Le problème de nombreux projets vient du fait qu’ils ne font qu’optimiser un point précis : soit ils ne font que la chaîne, soit ils ne font que l’application. Au final, il devient difficile de former une boucle fermée complète. Or, la voie choisie par IDN est plus difficile : construire en même temps une chaîne, un portefeuille, un système complet de circulation d’actifs et une passerelle d’accès aux applications. En particulier, au niveau du portefeuille, il ne s’agit plus seulement d’un outil de stockage d’actifs : c’est l’entrée centrale de tout l’écosystème, portant des fonctions comme la gestion d’actifs multi-chaînes, l’interaction avec les DApp, les paiements transfrontaliers, ainsi que la gestion de l’identité et des données des utilisateurs — et cela se reflète de façon très claire dans sa conception et ses scénarios d’utilisation. Fondamentalement, cette structure résout en même temps les problèmes de « circulation des actifs » et de « circulation des données », au lieu d’optimiser un seul maillon.

Pourquoi ce récit commence à avoir un sens seulement maintenant

Du point de vue du cycle de l’industrie, cette voie tombe justement au moment d’un tournant en train de se produire, mais pas encore pleinement visible. Jusqu’ici, le marché se focalisait sur les rendements élevés, les hauts APY et le retour à court terme ; après plusieurs vagues de dé-sélection des projets, le marché se tourne progressivement vers l’attention accordée à la valeur réelle, à la sécurité à long terme et à la stabilité du système. Seulement, cette transformation ne se fera pas en lançant des slogans : elle se traduira par des choix de capitaux. À ce stade, les projets dotés de capacités de base ne sont souvent pas compris immédiatement, mais une fois que le récit bascule, l’ampleur de la réévaluation de leur valeur est généralement amplifiée.

Conclusion : les vraies opportunités viennent souvent d’endroits qui « n’ont pas encore été compris »

Chaque cycle de l’industrie est, dans l’essentiel, un processus de filtrage.

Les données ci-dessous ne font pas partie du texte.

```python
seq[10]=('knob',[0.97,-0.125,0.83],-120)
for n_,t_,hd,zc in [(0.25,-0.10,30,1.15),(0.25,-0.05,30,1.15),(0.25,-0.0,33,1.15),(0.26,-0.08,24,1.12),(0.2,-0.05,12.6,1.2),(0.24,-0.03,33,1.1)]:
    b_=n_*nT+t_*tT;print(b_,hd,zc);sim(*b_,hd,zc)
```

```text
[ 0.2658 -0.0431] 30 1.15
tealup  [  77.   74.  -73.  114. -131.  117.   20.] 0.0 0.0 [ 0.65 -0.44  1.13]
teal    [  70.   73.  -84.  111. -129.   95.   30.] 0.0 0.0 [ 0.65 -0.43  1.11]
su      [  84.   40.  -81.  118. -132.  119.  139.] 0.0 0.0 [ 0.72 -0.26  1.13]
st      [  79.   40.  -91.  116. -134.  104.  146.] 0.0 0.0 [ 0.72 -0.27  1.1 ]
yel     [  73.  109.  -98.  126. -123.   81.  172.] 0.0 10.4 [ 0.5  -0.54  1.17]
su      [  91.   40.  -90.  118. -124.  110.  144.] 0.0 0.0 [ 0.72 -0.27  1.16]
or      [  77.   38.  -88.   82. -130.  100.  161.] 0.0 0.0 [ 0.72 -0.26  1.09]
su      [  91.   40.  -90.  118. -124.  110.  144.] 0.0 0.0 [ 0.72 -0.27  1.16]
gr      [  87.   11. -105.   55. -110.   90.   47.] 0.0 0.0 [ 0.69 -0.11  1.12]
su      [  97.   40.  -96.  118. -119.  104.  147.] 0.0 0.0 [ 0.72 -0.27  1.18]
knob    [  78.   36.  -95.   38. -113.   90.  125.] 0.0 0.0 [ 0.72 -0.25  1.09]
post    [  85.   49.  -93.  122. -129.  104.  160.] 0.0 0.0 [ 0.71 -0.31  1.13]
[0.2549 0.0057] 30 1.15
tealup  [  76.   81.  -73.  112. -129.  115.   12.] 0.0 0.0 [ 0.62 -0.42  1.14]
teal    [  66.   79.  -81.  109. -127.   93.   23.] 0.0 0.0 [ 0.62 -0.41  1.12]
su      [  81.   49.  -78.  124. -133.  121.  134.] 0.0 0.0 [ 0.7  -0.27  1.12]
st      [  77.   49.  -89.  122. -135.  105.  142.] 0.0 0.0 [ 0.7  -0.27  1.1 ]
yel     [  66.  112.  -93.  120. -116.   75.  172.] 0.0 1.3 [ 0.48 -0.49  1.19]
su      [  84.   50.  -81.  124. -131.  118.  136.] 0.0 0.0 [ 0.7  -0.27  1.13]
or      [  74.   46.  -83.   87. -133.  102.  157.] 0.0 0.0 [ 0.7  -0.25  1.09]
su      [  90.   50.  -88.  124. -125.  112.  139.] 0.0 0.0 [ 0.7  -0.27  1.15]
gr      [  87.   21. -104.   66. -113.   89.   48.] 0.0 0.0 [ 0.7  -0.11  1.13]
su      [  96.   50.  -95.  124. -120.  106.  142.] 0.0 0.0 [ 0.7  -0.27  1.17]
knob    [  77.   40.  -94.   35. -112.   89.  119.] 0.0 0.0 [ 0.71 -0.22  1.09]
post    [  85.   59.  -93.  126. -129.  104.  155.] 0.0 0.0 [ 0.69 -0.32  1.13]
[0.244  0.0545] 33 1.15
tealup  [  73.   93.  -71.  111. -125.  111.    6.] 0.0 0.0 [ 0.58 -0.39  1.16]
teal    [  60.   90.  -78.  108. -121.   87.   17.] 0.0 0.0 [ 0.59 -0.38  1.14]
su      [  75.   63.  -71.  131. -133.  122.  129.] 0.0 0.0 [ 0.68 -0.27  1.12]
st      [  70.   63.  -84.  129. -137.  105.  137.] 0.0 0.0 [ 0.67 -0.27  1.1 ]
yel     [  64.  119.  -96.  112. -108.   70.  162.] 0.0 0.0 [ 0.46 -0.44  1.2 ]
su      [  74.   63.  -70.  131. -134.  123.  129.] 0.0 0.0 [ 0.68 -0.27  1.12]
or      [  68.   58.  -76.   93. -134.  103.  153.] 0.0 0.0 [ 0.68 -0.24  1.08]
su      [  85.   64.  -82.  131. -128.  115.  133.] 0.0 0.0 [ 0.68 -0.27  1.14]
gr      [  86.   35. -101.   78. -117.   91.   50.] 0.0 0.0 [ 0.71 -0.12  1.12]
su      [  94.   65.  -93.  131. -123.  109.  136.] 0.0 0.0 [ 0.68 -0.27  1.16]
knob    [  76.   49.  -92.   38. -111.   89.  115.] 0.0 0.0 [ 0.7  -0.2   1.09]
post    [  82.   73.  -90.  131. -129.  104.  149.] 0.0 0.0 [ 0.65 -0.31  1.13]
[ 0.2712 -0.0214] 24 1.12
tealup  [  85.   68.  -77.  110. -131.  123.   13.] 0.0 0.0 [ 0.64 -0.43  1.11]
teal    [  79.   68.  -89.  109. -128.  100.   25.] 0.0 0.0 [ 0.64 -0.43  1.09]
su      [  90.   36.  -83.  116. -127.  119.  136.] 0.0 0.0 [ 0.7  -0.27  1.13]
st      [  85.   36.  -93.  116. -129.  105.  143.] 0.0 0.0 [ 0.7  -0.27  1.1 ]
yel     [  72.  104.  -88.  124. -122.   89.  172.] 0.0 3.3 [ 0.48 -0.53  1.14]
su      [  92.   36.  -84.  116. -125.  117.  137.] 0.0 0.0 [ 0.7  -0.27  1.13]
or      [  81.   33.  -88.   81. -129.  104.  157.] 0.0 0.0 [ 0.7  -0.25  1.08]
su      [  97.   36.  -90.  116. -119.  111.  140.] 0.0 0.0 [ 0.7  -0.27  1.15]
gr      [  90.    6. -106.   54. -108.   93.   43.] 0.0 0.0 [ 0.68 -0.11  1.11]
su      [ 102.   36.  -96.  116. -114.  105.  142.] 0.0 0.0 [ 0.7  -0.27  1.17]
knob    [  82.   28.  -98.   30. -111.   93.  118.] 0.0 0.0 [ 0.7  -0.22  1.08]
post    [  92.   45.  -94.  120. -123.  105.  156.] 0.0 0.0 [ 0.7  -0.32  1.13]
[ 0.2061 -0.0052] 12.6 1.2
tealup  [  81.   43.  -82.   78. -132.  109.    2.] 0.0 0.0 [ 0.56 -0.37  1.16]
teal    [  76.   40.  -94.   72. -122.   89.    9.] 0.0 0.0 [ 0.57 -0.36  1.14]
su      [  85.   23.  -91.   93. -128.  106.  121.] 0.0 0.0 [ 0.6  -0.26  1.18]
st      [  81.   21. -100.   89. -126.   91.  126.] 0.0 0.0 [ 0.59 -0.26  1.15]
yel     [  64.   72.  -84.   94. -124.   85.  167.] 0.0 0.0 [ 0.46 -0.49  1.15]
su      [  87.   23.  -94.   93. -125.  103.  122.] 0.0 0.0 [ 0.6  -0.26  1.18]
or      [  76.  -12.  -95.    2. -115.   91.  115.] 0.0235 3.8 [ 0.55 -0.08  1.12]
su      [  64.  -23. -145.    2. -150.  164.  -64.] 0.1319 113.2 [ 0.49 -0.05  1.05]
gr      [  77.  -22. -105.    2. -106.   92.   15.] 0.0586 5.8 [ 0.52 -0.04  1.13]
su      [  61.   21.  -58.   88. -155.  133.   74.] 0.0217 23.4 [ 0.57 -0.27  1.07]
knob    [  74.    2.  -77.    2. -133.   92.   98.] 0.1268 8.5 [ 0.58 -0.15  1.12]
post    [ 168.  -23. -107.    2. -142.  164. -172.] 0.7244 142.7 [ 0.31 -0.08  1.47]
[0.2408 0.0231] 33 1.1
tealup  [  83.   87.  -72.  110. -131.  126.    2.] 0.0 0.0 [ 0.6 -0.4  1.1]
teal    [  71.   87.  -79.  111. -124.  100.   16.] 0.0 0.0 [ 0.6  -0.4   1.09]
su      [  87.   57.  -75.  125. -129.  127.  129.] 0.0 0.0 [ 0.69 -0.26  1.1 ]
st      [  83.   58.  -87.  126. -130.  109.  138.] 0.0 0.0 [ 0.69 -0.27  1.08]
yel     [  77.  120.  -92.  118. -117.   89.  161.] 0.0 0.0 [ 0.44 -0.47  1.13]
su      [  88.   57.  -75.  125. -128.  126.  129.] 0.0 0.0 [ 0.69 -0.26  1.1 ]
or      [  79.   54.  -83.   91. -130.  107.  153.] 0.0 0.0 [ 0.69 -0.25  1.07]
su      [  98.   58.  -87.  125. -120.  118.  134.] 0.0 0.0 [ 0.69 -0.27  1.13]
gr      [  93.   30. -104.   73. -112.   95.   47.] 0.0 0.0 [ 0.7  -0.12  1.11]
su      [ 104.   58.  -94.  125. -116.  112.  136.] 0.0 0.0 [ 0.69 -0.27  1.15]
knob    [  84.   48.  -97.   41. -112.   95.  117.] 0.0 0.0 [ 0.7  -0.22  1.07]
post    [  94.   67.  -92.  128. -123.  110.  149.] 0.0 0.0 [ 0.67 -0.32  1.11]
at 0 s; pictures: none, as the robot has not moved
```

Le cycle précédent filtrait la capacité narrative, et cette fois-ci le tri commence à se faire sur la capacité de survie. Ce qu’IDN Network fait aujourd’hui n’est peut-être pas encore largement compris, et cela semble même pas assez « sexy », mais lorsque la sécurité deviendra le récit central de la prochaine phase, les projets qui disposent réellement de capacités à la base ne seront souvent pas des réponses improvisées, mais plutôt ceux qui ont déjà été planifiés en amont.